Conservatism properly understood is like a healthy, well-balanced diet. It puts self-interest in its proper context and urges moderation and prudence. Conservatives favor limited government and the strong protection of individual liberties because these are the conditions that best allow man to fulfill his moral potential. We must take personal responsibility for our own lives and decisions, relying more on our families and neighbors than a distant, impersonal government. By surrendering our freedom of choice to the state in exchange for the promise it will provide for and protect us, we delegate our moral responsibilities and forfeit the very thing that makes us human to begin with—free will. Big government liberalism keeps us in a permanent state of adolescent immaturity, and it is no surprise that one big side effect is the moral degeneration of our culture.

Conservatives know that we cannot change the basic composition of man’s nature. (You are not going to look like that supermodel on TV after six weeks of using an Ab Master.) We cannot create heaven on earth, and any promised utopia that simplifies reality will quickly devolve into a dystopia. Ideologies like communism, socialism, or modern-day liberalism offer a magic pill to cure society of its ills in much the same fashion that diet pills claim to help you shed 30 pounds in a month without having to exercise or change your eating habits. They prey on our emotions, hooking us with dreams of “hope and change,” but in the end they make us poorer and less healthy, left to chase the next miracle cure in a vicious cycle of disappointment. It’s not that liberals care about people and conservatives don’t. Liberals make false promises that only exacerbate the problems they seek to solve, while conservatives must make the moral case that our ideas are not just expedient and practical but compassionate as well.

The final ironic similarity between the Atkins Diet and Objectivism is that the founders of both heresies suffered profoundly for their misguided beliefs. Rand died miserable and unhappy and alone, having alienated or destroyed those closest to her. Robert Atkins suffered a heart attack in 2002 and died a year later after slipping on icy pavement.
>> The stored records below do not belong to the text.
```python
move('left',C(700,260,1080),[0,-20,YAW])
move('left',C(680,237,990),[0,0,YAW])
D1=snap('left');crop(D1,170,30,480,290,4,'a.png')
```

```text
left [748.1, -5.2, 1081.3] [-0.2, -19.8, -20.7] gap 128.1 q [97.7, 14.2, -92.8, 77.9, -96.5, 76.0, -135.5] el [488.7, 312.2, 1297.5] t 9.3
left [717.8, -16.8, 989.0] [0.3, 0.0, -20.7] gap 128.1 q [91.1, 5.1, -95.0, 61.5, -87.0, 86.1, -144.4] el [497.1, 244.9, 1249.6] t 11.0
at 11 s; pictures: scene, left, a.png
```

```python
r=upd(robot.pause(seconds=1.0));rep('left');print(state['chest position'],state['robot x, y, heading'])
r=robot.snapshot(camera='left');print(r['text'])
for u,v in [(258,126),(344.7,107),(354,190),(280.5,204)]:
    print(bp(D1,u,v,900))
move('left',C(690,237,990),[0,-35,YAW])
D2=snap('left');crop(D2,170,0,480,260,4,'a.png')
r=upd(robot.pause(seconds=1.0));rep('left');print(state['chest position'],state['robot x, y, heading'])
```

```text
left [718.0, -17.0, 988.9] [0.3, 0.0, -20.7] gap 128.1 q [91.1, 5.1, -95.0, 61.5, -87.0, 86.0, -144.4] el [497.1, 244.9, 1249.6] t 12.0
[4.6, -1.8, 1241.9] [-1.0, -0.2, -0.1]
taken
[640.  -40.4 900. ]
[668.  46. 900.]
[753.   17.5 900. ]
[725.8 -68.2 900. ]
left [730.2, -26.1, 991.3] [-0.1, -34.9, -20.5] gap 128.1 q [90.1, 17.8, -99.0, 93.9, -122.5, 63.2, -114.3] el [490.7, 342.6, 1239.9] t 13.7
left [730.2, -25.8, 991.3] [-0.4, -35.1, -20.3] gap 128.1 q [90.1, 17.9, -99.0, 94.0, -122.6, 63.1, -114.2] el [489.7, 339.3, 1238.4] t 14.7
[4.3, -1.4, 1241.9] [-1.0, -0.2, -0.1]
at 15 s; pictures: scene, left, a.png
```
If there is any good to be found in either of these deeply flawed philosophies, it is the danger that comes from taking a small slice of the truth and blowing it out of proportion to the exclusion of everything else. While America seems to have gotten over its momentary infatuation with the Atkins Diet—his company eventually went bankrupt after declining sales—the lure of Objectivism remains. In a 1998 online poll of most influential books of the 20th century, Atlas Shrugged ranked #1. Conservatives would do well to reject Objectivism and make the moral case for a conservatism that respects and benefits the individual, the family, and society as a whole. John Rogers says it best in this famous quote:

“There are two novels that can change a bookish fourteen-year old’s life: The Lord of the Rings and Atlas Shrugged. One is a childish fantasy that often engenders a lifelong obsession with its unbelievable heroes, leading to an emotionally stunted, socially crippled adulthood, unable to deal with the real world. The other, of course, involves orcs.”